Particularly well represented are proverbs from the Bantu area especially the Southern Bantu ; the Congo and West Africa have also provided many extensive collections. This hinting at a general or abstract idea through one concrete case, either direct or itself metaphorical, is a common proverbial form throughout the continent.
Though proverbs can occur in very many different kinds of contexts, they seem to be particularly important in situations where there is both conflict and, at the same time, some obligation that this conflict should not take on too open and personal a form.
Some of these might be classed as juridical axioms and maxims, but many in fact succeed just because the attempt at reconciliation is oblique and through an analogy rather than a straightforward injunction. For more information on choosing credible sources for your paper, check out this blog post.
What hooks you? As well, proverbs frequently appear in songs and poems.

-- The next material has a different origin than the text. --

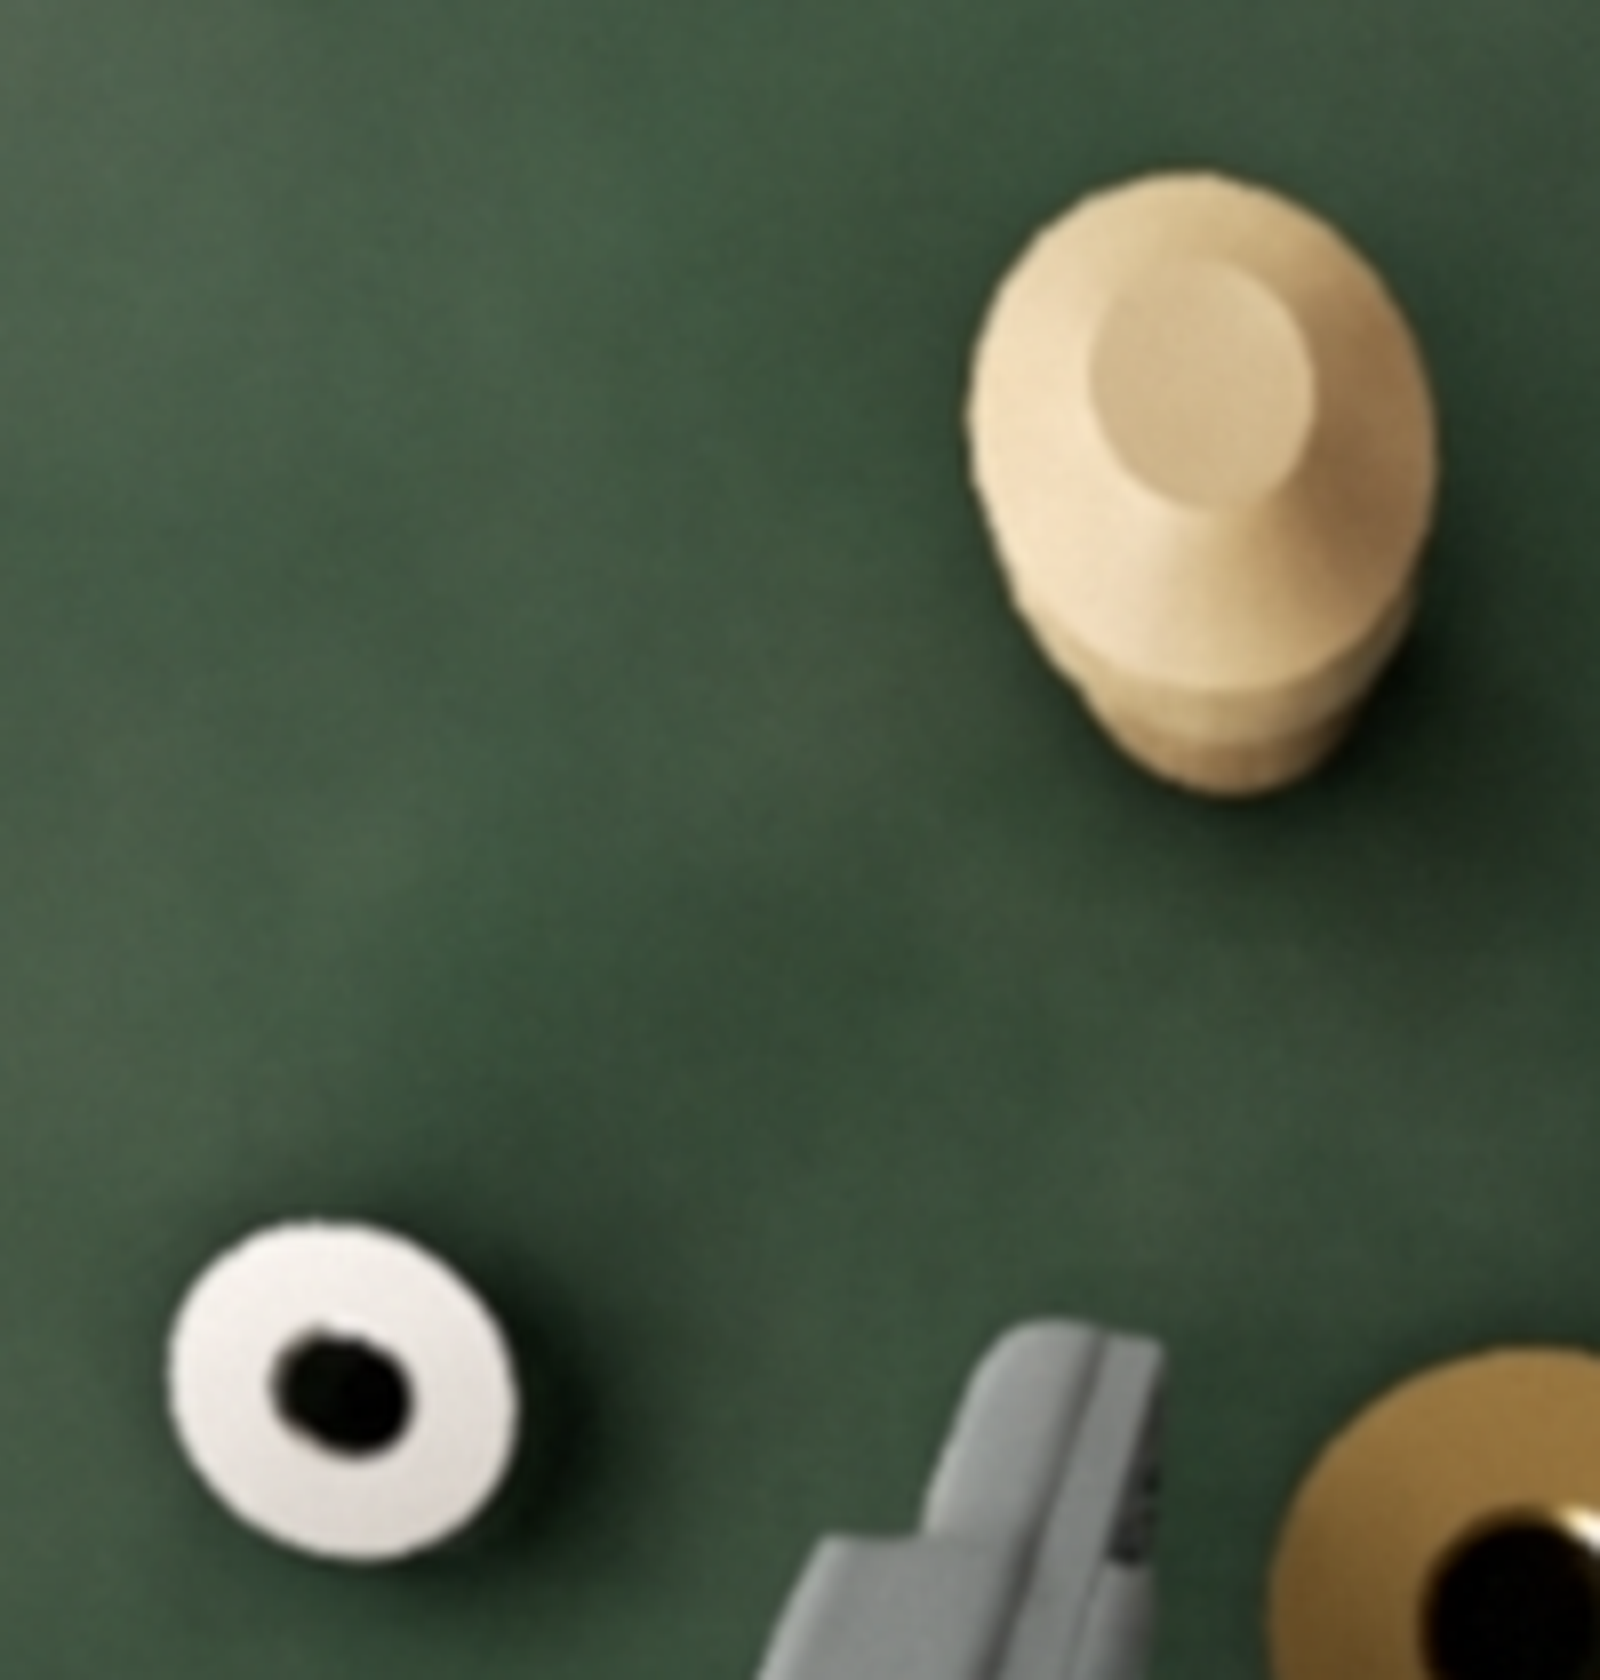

However, it is particularly true of proverbs whose use and application depends so crucially on their context that no full understanding can be reached without some knowledge of the occasions and purposes of their actual use.
But proverbs are in practice cited in a whole variety of situations, and only in some of them does there seem to be any intentionally educational purpose.
In this form proverbs about animals and birds are very common indeed perhaps particularly in the Bantu areas ; here, as in the tales about animals and in certain praise names, a comment is often being made about human life and action through reference to non-human activity.
In addition, in a non-literate society instruction through proverbs provides a means for relatively formal education and transmission of cultural traditions. A number of these have been recorded among the Nyanja, for whom the court is the place for the use of proverbial wit and wisdom and who often refer to such cases in metaphors drawn from hunting.